Napoléon et la conquête du monde/II/04

H.-L. Delloye (p. 261-266).

CHAPITRE IV.

DAMAS.



La grande armée européenne, commandée par le roi d’Espagne, était arrivée aux environs d’Alep, quand elle apprit cette catastrophe.

Le roi Joseph reçut du souverain de l’Europe, en même temps que cette nouvelle, l’ordre de s’avancer à marches forcées sur Damas, ou l’empereur dirigeait lui-même ses troupes, en continuant son admirable retraite. Il y arriva dans les derniers jours de juin, et ce fut enfin sous les murs de cette ville que s’opéra la jonction des forces immenses du roi d’Espagne avec les formidables débris de l’armée d’Égypte. Napoléon, sans avouer le désastre de Saint-Jean-d’Acre, sans même y faire allusion, prit aussitôt le commandement général des troupes, et sa présence et l’énergie des ordres du jour qu’il fit publier relevèrent la constance du soldat abattu par ce revers.

Toujours concentrée dans la province de Saint-Jean-d’Acre, l’armée du sultan avait imprudemment laissé fuir l’occasion d’empêcher la réunion des armées françaises. L’ivresse de la victoire avait été si longue et si fascinante, qu’il leur avait semblé que tout était fini, et que l’Europe avec Napoléon avait été anéantie dans la journée de Saint-Jean-d’Acre. Aussi, n’envoyèrent-ils dédaigneusement que des forces inférieures pour inquiéter Napoléon dans sa retraite vers Damas : heureux dans une première grande bataille, ils ne pensaient plus que la victoire pût être une autre fois infidèle à l’étendard du prophète.

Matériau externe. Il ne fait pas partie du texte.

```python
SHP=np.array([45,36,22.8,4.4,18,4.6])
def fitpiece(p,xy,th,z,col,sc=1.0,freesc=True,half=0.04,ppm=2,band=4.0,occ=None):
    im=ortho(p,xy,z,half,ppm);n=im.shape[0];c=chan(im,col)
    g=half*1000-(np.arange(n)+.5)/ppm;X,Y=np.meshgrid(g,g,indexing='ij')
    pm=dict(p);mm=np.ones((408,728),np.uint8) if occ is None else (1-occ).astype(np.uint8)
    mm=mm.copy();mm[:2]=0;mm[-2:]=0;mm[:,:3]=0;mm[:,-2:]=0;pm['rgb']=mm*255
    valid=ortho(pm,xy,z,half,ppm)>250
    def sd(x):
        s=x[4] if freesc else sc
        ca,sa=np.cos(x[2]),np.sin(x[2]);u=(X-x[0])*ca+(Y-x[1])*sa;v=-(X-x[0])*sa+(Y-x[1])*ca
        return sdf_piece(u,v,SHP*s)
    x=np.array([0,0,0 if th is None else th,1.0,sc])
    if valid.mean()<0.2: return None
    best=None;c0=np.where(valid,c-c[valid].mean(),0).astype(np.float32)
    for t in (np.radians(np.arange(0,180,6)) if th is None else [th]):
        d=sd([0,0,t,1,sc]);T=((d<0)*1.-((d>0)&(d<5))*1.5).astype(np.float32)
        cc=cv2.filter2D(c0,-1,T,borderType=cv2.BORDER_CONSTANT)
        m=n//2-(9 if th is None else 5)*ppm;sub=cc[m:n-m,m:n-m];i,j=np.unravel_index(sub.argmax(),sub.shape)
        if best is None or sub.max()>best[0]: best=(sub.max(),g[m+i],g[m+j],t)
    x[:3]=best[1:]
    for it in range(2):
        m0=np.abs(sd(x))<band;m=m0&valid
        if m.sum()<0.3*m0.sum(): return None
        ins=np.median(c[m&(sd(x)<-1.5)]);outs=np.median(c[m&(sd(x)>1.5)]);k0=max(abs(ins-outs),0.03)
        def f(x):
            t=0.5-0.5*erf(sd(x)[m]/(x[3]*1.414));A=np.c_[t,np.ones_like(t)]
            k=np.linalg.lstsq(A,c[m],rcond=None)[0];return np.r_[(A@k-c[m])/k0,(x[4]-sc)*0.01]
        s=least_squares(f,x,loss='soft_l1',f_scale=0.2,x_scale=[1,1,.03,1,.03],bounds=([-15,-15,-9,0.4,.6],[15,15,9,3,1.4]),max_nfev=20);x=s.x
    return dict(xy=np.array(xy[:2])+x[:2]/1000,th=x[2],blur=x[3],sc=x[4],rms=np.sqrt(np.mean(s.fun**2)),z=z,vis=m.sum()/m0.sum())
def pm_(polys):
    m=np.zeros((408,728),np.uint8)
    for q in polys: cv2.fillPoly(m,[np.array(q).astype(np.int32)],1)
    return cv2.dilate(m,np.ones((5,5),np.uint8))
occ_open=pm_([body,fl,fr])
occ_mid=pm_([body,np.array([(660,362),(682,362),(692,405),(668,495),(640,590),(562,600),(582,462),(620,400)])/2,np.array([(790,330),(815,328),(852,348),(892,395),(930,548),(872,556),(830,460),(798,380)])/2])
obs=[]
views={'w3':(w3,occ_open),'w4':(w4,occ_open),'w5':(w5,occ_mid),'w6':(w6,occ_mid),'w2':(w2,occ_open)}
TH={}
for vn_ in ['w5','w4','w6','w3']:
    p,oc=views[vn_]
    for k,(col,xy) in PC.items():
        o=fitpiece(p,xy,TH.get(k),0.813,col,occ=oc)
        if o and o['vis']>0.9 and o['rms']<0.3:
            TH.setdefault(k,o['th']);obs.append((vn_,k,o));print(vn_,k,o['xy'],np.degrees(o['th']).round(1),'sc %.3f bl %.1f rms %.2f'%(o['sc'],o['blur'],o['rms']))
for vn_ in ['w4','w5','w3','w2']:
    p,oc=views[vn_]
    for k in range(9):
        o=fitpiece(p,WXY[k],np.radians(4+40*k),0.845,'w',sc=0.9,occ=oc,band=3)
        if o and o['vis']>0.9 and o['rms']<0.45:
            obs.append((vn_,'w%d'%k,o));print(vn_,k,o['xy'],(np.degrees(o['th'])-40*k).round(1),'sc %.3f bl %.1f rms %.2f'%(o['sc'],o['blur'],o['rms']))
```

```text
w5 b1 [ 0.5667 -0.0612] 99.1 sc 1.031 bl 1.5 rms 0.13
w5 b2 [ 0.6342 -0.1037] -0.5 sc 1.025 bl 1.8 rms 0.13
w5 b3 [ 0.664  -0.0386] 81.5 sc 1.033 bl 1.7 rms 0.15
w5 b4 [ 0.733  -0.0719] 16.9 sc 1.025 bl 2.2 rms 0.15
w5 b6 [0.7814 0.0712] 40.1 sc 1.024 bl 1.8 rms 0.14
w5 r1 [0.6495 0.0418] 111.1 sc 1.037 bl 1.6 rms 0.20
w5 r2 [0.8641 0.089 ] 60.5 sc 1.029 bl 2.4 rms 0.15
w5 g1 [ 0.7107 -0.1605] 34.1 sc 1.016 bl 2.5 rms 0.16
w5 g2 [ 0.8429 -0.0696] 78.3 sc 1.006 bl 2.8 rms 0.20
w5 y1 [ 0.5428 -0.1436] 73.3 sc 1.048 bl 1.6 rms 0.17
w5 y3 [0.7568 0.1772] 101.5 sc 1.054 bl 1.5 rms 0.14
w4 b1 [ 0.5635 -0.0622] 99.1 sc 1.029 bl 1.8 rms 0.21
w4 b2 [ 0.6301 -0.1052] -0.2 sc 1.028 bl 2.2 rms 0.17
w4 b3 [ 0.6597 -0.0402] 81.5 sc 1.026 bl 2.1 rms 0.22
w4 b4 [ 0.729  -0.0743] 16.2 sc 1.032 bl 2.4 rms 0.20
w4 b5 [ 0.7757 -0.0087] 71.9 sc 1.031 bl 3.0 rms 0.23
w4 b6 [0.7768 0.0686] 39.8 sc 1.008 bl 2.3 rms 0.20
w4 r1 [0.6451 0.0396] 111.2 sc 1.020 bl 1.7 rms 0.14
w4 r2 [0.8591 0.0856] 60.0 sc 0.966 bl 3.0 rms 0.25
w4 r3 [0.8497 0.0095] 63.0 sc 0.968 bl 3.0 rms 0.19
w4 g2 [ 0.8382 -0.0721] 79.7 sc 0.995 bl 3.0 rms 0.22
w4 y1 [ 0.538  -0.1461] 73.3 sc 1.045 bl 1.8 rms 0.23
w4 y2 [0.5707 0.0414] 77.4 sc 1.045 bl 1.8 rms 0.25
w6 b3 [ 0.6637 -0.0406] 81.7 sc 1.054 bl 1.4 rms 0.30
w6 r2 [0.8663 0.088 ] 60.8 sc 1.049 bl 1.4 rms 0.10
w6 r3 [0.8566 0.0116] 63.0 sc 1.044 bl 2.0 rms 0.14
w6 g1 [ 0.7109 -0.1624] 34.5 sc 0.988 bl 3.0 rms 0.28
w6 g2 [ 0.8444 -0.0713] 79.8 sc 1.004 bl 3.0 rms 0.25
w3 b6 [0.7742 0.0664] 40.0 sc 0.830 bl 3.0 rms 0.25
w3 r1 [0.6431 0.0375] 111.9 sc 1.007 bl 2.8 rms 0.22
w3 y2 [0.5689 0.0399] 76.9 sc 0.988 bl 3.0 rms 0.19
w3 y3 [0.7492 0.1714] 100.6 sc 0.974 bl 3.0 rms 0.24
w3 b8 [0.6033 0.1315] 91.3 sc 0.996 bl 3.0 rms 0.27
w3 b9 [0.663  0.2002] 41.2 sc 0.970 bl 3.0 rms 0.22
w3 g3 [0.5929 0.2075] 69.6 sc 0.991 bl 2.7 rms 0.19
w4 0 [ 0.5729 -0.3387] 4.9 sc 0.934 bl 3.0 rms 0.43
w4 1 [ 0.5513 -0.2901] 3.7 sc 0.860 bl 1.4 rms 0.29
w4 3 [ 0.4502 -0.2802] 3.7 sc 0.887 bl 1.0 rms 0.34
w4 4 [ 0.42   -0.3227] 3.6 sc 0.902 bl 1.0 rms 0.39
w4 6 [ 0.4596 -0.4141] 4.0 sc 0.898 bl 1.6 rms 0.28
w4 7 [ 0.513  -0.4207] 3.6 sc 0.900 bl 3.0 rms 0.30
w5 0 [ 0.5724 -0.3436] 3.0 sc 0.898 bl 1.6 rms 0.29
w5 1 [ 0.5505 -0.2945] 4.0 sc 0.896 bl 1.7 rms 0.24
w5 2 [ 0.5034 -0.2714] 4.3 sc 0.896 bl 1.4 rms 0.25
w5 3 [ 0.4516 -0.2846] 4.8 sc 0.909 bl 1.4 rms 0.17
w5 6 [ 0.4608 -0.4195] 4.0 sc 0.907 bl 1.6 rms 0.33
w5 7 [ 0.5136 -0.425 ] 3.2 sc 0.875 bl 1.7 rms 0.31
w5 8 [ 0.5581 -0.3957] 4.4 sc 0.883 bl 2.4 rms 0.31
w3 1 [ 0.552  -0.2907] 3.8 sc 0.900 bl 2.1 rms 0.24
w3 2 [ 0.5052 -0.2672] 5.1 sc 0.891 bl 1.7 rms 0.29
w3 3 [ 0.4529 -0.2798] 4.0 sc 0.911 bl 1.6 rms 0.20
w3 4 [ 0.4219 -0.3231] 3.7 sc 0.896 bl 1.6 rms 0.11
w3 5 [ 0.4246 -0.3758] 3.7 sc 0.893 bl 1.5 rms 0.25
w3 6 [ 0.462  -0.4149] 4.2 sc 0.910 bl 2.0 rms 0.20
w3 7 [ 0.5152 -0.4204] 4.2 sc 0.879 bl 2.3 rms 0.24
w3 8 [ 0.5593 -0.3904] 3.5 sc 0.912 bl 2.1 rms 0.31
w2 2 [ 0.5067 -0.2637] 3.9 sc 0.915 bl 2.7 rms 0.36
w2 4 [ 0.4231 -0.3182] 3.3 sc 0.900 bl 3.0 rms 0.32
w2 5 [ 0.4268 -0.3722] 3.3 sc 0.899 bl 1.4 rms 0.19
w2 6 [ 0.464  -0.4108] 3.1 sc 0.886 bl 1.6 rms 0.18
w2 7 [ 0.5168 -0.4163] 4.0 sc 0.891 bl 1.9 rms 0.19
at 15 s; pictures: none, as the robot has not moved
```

Cependant, plusieurs combats dans lesquels l’armée vaincue avait dans sa marche obtenu des avantages signalés auraient pu réveiller chez eux le doute, et leurs tentatives impuissantes ne purent entraver les opérations militaires de Napoléon et sa jonction avec les forces du roi d’Espagne.

Deux jours après avoir pris le commandement, l’empereur réunit un conseil de guerre où s’agitèrent de hautes questions. Toutes les voix semblèrent se réunir pour faire le siège de Damas, et s’emparer de cette ville, véritable clé de l’Asie ; le roi Joseph surtout appuyait vivement cette opinion. « Damas, quoique très-forte, disait-il, était en ce moment occupée par des troupes turques assez peu nombreuses. On s’en emparerait facilement, et la grande armée française, avec d’immenses ressources, y devait trouver encore une position inappréciable qui la rendrait maîtresse de cette partie de la Syrie, si favorablement placée entre l’Europe et l’expédition d’Orient. »

Tous étaient frappés des avantages de cette proposition, et l’on n’attendait plus que l’assentiment de l’empereur. Jusque-là il était demeuré silencieux et comme retenu dans sa pensée ; mais, se levant tout-à-coup, il dit :

— « Rester devant Damas serait une faute. Il faut que l’armée marche à Jérusalem. Je ne suis pas d’humeur à épuiser, comme Alexandre, mon temps et ma fortune devant une nouvelle Tyr. Il faut que le temps probable de ce siége ne se soit pas écoulé que l’Asie soit déjà conquise, et pour cela nous marcherons à Jérusalem. »

Et comme, à ce nom de Jérusalem, tous restaient dans la stupeur, et ne pouvaient comprendre une décision qui faisait marcher l’armée en arrière, et l’éloignait de l’Asie, il s’écria :

— « Oui, Jérusalem ! Croyez-vous donc, messieurs, qu’il suffise de vos bras et de ma puissance pour conquérir le monde ? Est-ce dans cette contrée sainte que nous oublierions la Providence et le Dieu des armées ? Nous allons quitter Damas, et marcher à Jérusalem. »

L’étonnement du conseil avait crû au plus haut degré. Ils se regardaient en silence ; ils ne comprenaient pas ces paroles si inattendues et dont l’empereur seul savait la portée.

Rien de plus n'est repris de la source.